16. The computing system of claim 13, wherein the candidate flight path is generated as a sequence of waypoints connecting a start waypoint to an end waypoint within the geographic region, the waypoint sequence being selected via a weighted graph-based algorithm implemented by the flight path prediction system.

17. The computing system of claim 16, wherein the weighted graph-based algorithm includes A Pathfinder Algorithm.

18. The computing system of claim 13, wherein the candidate flight path is predicted to result in a ground level noise amount less than a predefined noise target at a ground location in the geographic region.

19. The computing system of claim 13, wherein the candidate flight path is further generated at least in part based on a plurality of route constraints, and wherein the plurality of route constraints include one or more of the following: the turning radius of the aircraft, the coordinates of the restricted airspace within the geographic region, the weather conditions within the geographic region, and departure and arrival procedures applied to the geographic region.
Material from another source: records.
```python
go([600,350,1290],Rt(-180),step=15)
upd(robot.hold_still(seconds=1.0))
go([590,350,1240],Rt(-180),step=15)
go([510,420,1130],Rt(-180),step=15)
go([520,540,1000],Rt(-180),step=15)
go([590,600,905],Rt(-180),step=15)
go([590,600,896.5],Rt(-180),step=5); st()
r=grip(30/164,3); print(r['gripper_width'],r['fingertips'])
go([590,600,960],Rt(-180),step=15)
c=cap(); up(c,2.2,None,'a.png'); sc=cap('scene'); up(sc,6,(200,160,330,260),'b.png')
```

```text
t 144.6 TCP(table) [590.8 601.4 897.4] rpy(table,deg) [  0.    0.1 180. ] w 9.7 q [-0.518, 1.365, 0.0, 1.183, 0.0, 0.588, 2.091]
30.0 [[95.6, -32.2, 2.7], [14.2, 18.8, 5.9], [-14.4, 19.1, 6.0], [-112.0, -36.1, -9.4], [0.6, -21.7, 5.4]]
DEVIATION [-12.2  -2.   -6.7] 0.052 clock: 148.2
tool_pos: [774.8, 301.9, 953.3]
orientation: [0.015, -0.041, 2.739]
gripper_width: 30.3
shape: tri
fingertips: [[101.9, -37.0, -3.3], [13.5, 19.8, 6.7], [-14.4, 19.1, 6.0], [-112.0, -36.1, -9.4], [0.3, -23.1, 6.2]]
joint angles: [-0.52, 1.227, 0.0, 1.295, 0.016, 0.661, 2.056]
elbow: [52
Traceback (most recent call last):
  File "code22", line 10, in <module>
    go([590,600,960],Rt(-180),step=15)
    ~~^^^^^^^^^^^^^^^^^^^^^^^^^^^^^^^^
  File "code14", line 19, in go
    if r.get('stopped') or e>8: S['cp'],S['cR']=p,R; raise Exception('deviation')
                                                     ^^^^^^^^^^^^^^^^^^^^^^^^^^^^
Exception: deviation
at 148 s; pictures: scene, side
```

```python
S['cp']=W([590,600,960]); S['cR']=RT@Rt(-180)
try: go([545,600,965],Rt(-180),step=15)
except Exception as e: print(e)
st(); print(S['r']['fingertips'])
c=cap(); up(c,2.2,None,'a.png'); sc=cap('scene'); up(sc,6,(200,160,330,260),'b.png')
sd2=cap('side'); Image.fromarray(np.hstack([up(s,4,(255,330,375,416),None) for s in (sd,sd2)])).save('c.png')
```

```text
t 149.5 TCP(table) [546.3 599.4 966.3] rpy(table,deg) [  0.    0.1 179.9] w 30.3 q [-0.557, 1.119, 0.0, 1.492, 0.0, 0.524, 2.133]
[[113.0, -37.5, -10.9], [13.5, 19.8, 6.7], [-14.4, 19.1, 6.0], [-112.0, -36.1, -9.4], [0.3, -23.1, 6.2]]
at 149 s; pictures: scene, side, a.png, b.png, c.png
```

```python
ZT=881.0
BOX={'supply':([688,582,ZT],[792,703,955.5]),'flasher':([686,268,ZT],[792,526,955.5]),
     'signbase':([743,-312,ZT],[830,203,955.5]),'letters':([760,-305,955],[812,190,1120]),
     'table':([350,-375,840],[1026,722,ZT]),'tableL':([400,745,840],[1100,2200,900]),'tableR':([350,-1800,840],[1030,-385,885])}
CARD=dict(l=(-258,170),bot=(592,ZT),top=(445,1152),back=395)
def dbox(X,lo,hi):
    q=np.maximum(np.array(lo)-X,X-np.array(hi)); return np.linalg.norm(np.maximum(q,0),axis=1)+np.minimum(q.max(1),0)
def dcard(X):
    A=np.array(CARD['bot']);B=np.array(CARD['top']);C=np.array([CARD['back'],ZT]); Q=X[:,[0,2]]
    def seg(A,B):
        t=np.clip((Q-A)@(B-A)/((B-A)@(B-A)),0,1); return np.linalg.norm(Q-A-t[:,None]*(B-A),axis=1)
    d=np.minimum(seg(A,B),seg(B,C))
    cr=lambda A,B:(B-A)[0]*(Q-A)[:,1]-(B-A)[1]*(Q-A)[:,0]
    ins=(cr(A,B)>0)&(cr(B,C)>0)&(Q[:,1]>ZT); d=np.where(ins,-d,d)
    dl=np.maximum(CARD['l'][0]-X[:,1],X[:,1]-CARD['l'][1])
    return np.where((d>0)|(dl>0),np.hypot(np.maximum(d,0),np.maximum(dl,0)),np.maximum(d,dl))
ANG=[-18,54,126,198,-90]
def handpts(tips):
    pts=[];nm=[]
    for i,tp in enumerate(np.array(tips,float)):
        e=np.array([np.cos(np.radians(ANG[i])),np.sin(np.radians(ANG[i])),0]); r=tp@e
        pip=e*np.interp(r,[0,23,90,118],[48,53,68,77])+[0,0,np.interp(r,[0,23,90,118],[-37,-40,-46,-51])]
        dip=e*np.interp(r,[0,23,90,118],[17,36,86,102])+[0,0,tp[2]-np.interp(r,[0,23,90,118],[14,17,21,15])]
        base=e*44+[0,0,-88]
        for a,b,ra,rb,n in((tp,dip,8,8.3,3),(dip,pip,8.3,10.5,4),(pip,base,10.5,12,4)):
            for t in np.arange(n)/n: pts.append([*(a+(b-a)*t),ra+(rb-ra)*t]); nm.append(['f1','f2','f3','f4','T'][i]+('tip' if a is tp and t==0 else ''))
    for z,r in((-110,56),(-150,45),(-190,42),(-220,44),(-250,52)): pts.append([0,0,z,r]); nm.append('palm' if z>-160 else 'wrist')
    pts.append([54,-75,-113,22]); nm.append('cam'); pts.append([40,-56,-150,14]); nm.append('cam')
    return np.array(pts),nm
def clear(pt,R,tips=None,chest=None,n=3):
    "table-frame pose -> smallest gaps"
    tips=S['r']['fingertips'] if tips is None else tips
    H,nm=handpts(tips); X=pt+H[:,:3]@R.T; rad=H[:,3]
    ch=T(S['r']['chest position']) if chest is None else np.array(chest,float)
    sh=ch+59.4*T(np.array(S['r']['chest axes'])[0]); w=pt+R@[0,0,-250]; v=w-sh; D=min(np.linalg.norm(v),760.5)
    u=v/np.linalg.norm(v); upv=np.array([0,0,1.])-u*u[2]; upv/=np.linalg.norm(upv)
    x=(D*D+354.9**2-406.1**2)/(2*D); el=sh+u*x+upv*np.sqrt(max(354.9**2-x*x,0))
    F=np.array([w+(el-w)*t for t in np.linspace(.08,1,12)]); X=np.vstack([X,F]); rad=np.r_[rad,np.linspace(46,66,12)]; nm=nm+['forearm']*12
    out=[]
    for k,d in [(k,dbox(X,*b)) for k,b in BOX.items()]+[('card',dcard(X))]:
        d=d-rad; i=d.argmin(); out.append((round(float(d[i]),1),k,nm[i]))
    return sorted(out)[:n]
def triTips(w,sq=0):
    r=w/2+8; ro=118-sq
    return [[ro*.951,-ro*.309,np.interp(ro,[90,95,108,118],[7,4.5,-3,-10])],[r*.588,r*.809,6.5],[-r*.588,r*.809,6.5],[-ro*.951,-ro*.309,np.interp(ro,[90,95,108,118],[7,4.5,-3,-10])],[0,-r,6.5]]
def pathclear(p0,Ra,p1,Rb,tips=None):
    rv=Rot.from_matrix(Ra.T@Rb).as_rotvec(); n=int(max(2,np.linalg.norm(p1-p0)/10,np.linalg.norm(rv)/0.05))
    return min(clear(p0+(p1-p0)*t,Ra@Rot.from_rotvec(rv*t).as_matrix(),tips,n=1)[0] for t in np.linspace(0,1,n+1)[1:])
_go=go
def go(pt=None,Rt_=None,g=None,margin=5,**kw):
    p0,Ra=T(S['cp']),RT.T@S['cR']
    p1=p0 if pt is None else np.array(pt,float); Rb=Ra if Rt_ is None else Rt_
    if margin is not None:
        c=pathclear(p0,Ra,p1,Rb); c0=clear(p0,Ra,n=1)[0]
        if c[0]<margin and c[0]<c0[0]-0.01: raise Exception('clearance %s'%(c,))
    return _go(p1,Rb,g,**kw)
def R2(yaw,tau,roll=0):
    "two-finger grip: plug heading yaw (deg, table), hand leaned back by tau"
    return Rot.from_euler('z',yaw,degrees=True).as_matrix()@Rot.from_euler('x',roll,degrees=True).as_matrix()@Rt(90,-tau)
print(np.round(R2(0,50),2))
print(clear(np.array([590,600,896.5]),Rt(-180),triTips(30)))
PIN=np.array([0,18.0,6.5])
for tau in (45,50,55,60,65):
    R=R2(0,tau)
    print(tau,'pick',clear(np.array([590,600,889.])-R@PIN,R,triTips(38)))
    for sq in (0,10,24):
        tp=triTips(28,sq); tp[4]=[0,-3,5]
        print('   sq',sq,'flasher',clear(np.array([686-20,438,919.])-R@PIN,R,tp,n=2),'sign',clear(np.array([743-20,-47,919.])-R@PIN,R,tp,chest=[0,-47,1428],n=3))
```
20. A method for generating a flight path for an aircraft, the method comprising: At the computing system, for multiple waypoints in a geographic region, the predicted aircraft noise level at each of the multiple waypoints is received, the aircraft noise level being predicted at least in part based on multiple flight parameters of the aircraft, the predicted aircraft noise level being predicted by a machine learning model trained at least in part based on historical measured noise levels and historical flight parameters of multiple previous aircraft flights. The predicted aircraft noise level is input into a flight path prediction system, which is configured to generate candidate flight paths for the aircraft through the geographic region based at least in part on the predicted aircraft noise level and multiple route constraints. as well as The candidate flight path is output from the flight path prediction system, wherein the candidate flight path is predicted to result in a ground level noise amount less than a predefined noise target at a ground location in the geographic region.